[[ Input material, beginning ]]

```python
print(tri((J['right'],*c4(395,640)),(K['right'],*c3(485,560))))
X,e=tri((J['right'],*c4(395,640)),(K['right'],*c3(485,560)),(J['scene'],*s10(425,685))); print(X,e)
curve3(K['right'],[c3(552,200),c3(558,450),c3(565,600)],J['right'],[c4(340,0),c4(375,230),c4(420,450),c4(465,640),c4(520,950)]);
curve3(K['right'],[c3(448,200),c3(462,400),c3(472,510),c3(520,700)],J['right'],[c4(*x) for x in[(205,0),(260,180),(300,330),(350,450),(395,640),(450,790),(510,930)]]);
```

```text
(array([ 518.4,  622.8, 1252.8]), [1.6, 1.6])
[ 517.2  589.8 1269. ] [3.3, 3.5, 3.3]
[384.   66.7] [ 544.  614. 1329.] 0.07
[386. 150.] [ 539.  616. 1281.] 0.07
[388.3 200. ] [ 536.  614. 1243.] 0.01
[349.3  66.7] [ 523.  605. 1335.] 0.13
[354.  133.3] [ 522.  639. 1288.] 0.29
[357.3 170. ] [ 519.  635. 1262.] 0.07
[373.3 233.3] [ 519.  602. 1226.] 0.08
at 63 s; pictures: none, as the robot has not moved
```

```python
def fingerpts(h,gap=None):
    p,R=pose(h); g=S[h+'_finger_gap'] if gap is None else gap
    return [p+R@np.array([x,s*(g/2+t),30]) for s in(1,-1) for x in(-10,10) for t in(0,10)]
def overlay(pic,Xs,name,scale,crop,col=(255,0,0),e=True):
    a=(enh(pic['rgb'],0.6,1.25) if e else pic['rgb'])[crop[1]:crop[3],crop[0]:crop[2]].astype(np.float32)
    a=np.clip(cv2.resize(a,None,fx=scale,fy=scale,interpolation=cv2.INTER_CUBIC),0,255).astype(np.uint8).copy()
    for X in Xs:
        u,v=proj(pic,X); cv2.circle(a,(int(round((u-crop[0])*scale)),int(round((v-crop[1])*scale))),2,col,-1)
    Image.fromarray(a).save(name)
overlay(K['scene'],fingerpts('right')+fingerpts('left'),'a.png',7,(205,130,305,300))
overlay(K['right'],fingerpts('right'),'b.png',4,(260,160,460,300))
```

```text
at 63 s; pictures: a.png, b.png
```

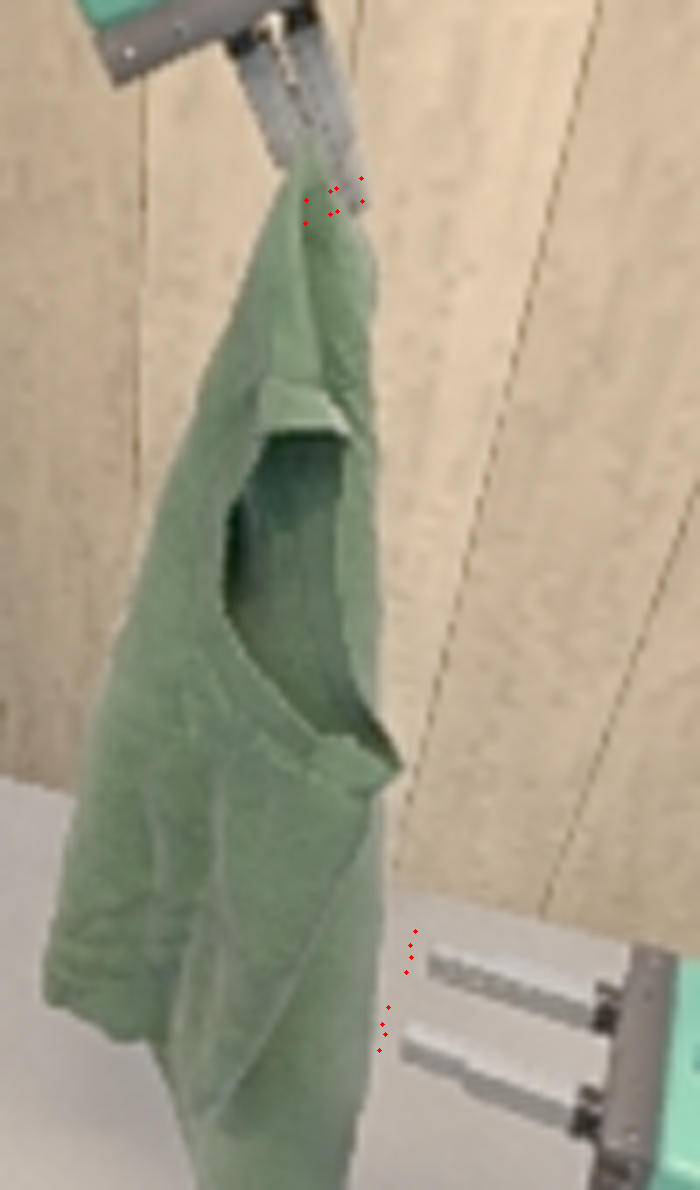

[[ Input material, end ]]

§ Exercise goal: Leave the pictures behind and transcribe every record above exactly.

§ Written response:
```python
print(tri((J['right'],*c4(395,640)),(K['right'],*c3(485,560))))
X,e=tri((J['right'],*c4(395,640)),(K['right'],*c3(485,560)),(J['scene'],*s10(425,685))); print(X,e)
curve3(K['right'],[c3(552,200),c3(558,450),c3(565,600)],J['right'],[c4(340,0),c4(375,230),c4(420,450),c4(465,640),c4(520,950)]);
curve3(K['right'],[c3(448,200),c3(462,400),c3(472,510),c3(520,700)],J['right'],[c4(*x) for x in[(205,0),(260,180),(300,330),(350,450),(395,640),(450,790),(510,930)]]);
```

```text
(array([ 518.4,  622.8, 1252.8]), [1.6, 1.6])
[ 517.2  589.8 1269. ] [3.3, 3.5, 3.3]
[384.   66.7] [ 544.  614. 1329.] 0.07
[386. 150.] [ 539.  616. 1281.] 0.07
[388.3 200. ] [ 536.  614. 1243.] 0.01
[349.3  66.7] [ 523.  605. 1335.] 0.13
[354.  133.3] [ 522.  639. 1288.] 0.29
[357.3 170. ] [ 519.  635. 1262.] 0.07
[373.3 233.3] [ 519.  602. 1226.] 0.08
at 63 s; pictures: none, as the robot has not moved
```

```python
def fingerpts(h,gap=None):
    p,R=pose(h); g=S[h+'_finger_gap'] if gap is None else gap
    return [p+R@np.array([x,s*(g/2+t),30]) for s in(1,-1) for x in(-10,10) for t in(0,10)]
def overlay(pic,Xs,name,scale,crop,col=(255,0,0),e=True):
    a=(enh(pic['rgb'],0.6,1.25) if e else pic['rgb'])[crop[1]:crop[3],crop[0]:crop[2]].astype(np.float32)
    a=np.clip(cv2.resize(a,None,fx=scale,fy=scale,interpolation=cv2.INTER_CUBIC),0,255).astype(np.uint8).copy()
    for X in Xs:
        u,v=proj(pic,X); cv2.circle(a,(int(round((u-crop[0])*scale)),int(round((v-crop[1])*scale))),2,col,-1)
    Image.fromarray(a).save(name)
overlay(K['scene'],fingerpts('right')+fingerpts('left'),'a.png',7,(205,130,305,300))
overlay(K['right'],fingerpts('right'),'b.png',4,(260,160,460,300))
```

```text
at 63 s; pictures: a.png, b.png
```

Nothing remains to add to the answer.